McLaren’s final humiliation that year was the title celebration party the team organised at its hotel, such was its pre-race confidence – and which still went ahead, despite the desperate disappointment everyone had been thrown into, as former chief operating officer and newly recruited Aston Martin team principal Martin Whitmarsh recalled.
“In 2007 we all went to Brazil confident of winning the world championship, it was just a question of which driver,” he said. “We didn’t believe we could screw it up… We had the celebratory party which we’d organised, and we all went – apart from Fernando.” Alonso was gone, all too obviously for good (ha!), his reputation sullied by the heavy cloud of his murky role in ‘Spygate’.
“It was a bizarre party, I was so proud of the team,” said Whitmarsh. “There’d been a fuel irregularity for Sauber-BMW which would ordinarily have caused a technical disqualification, and had it done so we’d have won the championship.
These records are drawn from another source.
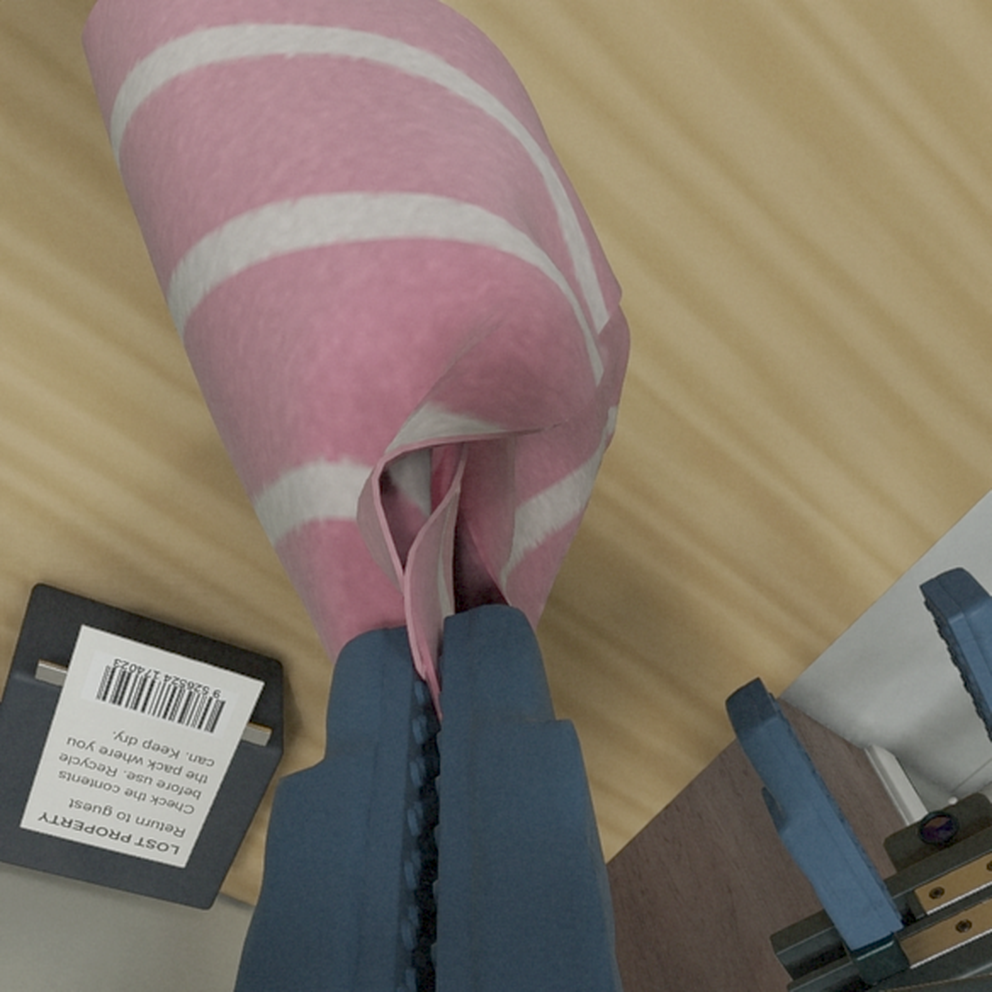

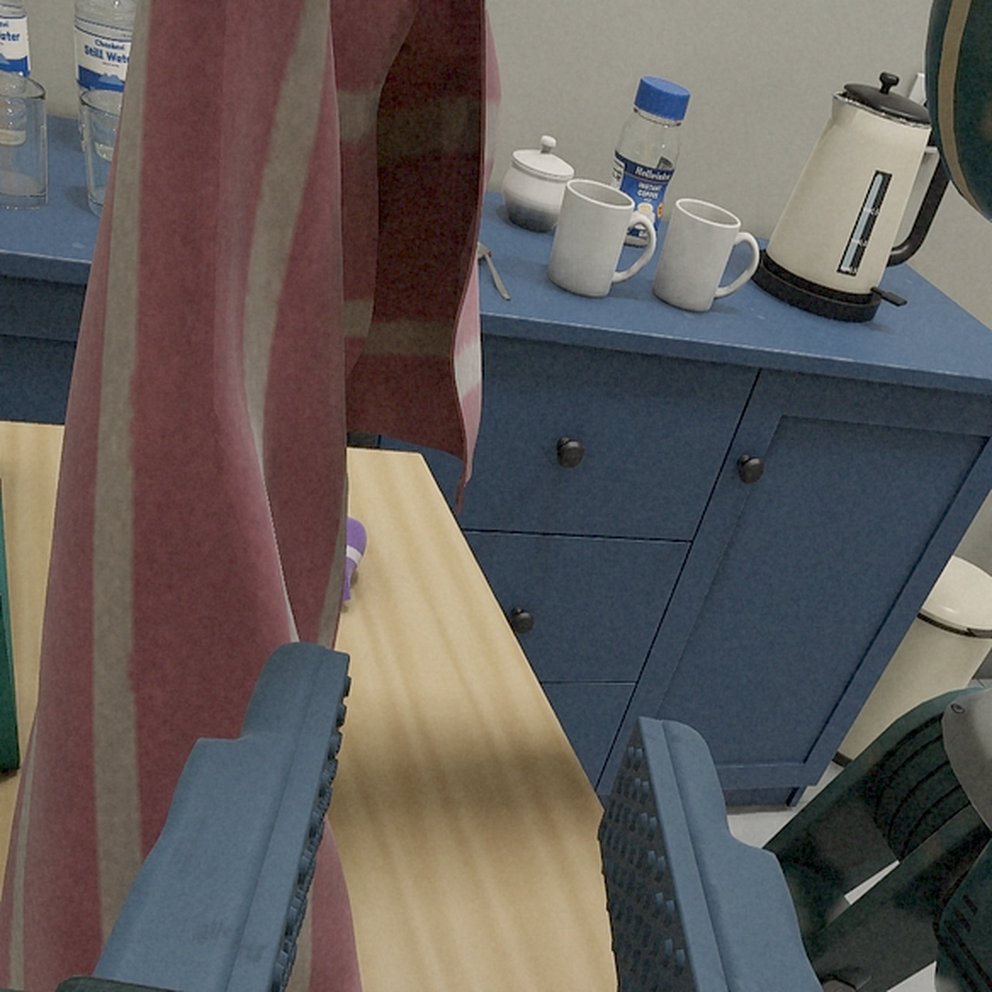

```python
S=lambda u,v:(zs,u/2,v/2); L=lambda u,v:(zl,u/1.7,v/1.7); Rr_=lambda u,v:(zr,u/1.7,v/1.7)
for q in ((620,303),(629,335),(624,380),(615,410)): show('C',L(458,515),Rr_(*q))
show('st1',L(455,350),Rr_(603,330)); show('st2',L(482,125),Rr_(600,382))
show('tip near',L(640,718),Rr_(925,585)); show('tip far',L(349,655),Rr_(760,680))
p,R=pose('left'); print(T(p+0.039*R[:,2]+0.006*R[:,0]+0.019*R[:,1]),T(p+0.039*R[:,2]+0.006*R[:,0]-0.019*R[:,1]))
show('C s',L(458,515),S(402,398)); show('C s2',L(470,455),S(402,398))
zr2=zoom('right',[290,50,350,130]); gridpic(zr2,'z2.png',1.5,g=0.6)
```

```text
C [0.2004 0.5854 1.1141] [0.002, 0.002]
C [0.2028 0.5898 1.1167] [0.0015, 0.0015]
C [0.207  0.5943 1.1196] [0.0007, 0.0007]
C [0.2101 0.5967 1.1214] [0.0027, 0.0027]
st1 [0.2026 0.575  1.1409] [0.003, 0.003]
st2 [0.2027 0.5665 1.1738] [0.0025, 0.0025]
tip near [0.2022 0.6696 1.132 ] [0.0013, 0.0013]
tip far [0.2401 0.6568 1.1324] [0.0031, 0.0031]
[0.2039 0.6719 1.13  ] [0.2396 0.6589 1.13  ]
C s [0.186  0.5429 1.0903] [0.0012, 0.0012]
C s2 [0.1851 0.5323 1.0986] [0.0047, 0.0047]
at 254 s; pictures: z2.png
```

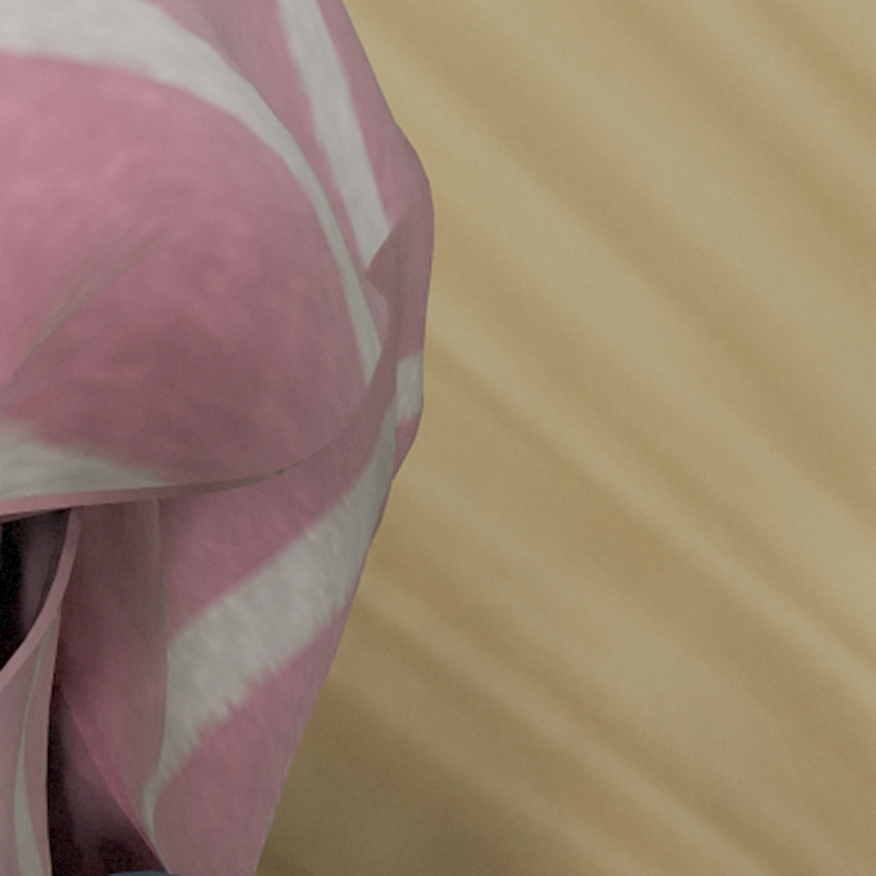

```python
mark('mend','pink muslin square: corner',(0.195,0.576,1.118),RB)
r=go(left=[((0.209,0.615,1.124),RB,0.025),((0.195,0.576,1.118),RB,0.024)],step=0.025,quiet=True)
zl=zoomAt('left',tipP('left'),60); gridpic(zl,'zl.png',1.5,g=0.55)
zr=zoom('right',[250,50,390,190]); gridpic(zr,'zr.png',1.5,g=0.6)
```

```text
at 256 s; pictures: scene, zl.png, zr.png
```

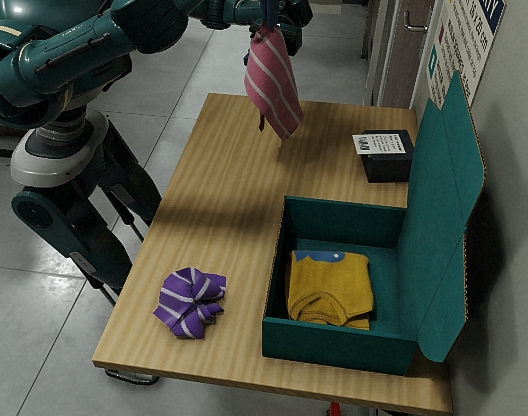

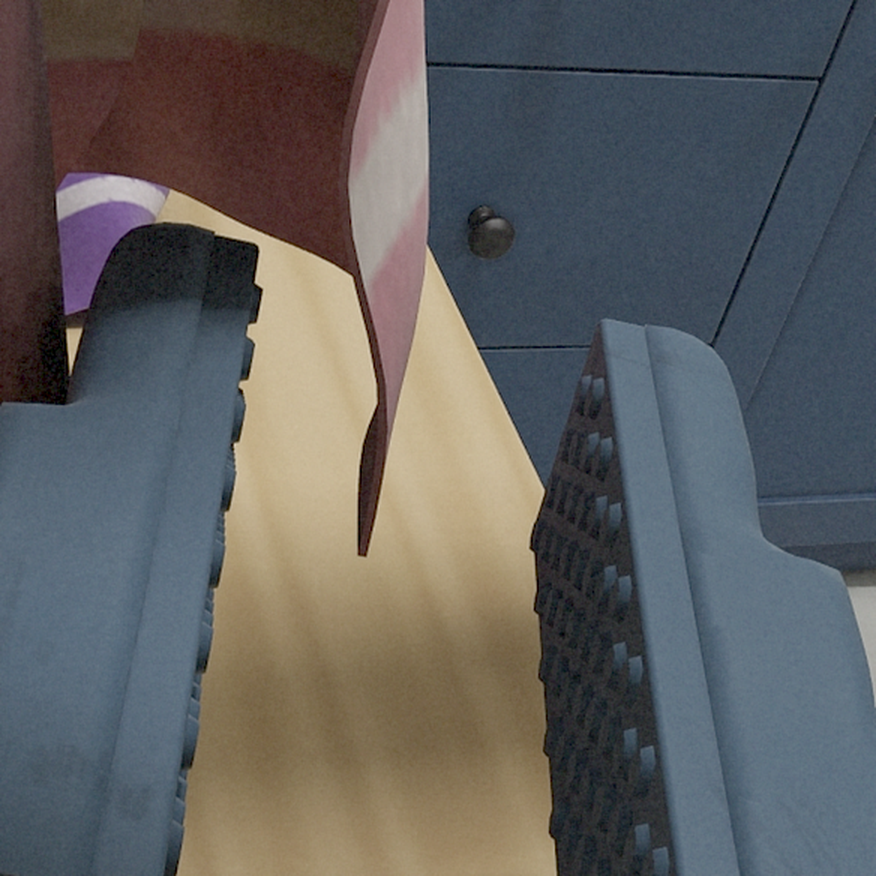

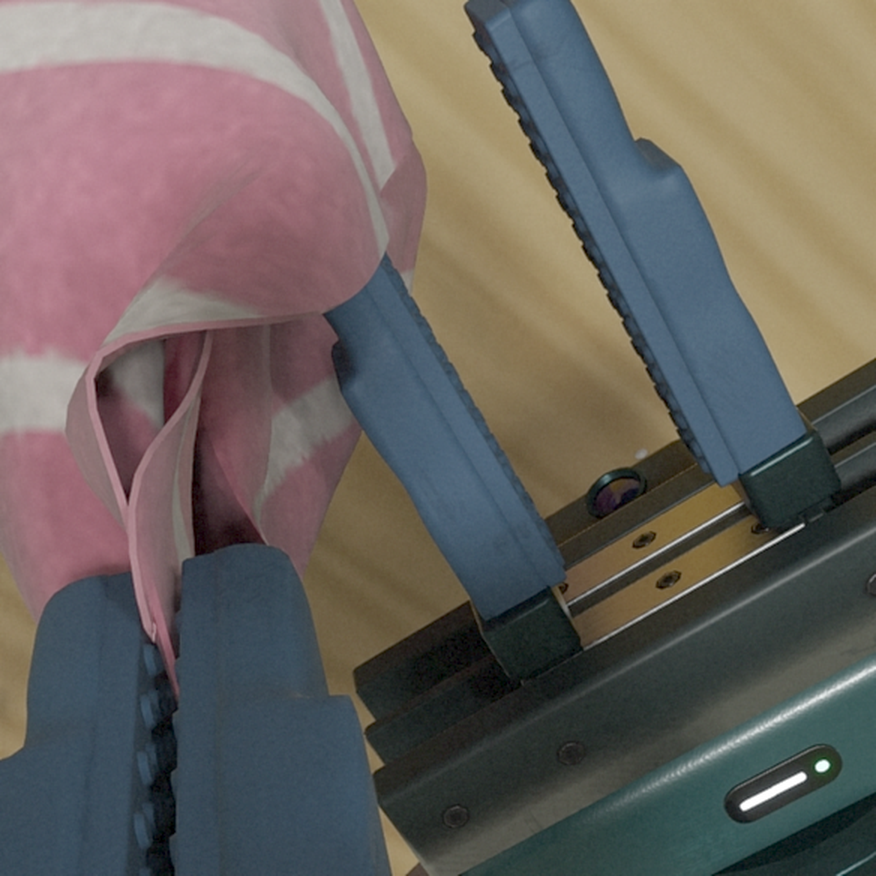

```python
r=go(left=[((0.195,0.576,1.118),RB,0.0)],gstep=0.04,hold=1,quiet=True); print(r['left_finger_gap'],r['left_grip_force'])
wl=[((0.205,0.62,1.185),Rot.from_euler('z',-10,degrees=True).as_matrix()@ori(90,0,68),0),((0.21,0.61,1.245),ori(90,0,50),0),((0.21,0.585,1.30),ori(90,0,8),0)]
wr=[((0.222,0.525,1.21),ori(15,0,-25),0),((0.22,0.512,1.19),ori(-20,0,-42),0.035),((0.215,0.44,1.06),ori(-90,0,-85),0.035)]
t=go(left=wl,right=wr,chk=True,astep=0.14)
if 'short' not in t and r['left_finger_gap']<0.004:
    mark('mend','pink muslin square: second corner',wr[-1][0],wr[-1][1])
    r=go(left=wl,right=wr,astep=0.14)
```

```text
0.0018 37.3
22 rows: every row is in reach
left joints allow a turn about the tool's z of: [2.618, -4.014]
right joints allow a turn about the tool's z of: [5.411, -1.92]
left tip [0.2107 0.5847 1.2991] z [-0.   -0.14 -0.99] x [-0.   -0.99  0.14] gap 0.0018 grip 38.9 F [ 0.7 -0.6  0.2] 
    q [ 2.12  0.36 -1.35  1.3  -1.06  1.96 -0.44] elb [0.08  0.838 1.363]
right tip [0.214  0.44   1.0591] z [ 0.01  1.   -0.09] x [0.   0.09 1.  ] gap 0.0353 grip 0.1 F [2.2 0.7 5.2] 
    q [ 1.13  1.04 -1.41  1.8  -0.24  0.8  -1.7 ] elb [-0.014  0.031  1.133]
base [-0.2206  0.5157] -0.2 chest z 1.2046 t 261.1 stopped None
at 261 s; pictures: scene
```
So I remember after the race I was stuck in my hotel room for two or three hours remonstrating with the stewards. Not how we wanted to win a championship, but you can lose like that on a technicality, so why not? Anyway, it wasn’t going to happen” – although McLaren’s appeal wasn’t thrown out until nearly a month later. “Then at about midnight I remembered the party. I didn’t want to go, I was knackered and we’d just lost. But I felt I ought to go and put my head up. If there was no one there I’d come back and go to bed, but everyone, again apart from Fernando, was there. We had a huge party, but what a weird experience.”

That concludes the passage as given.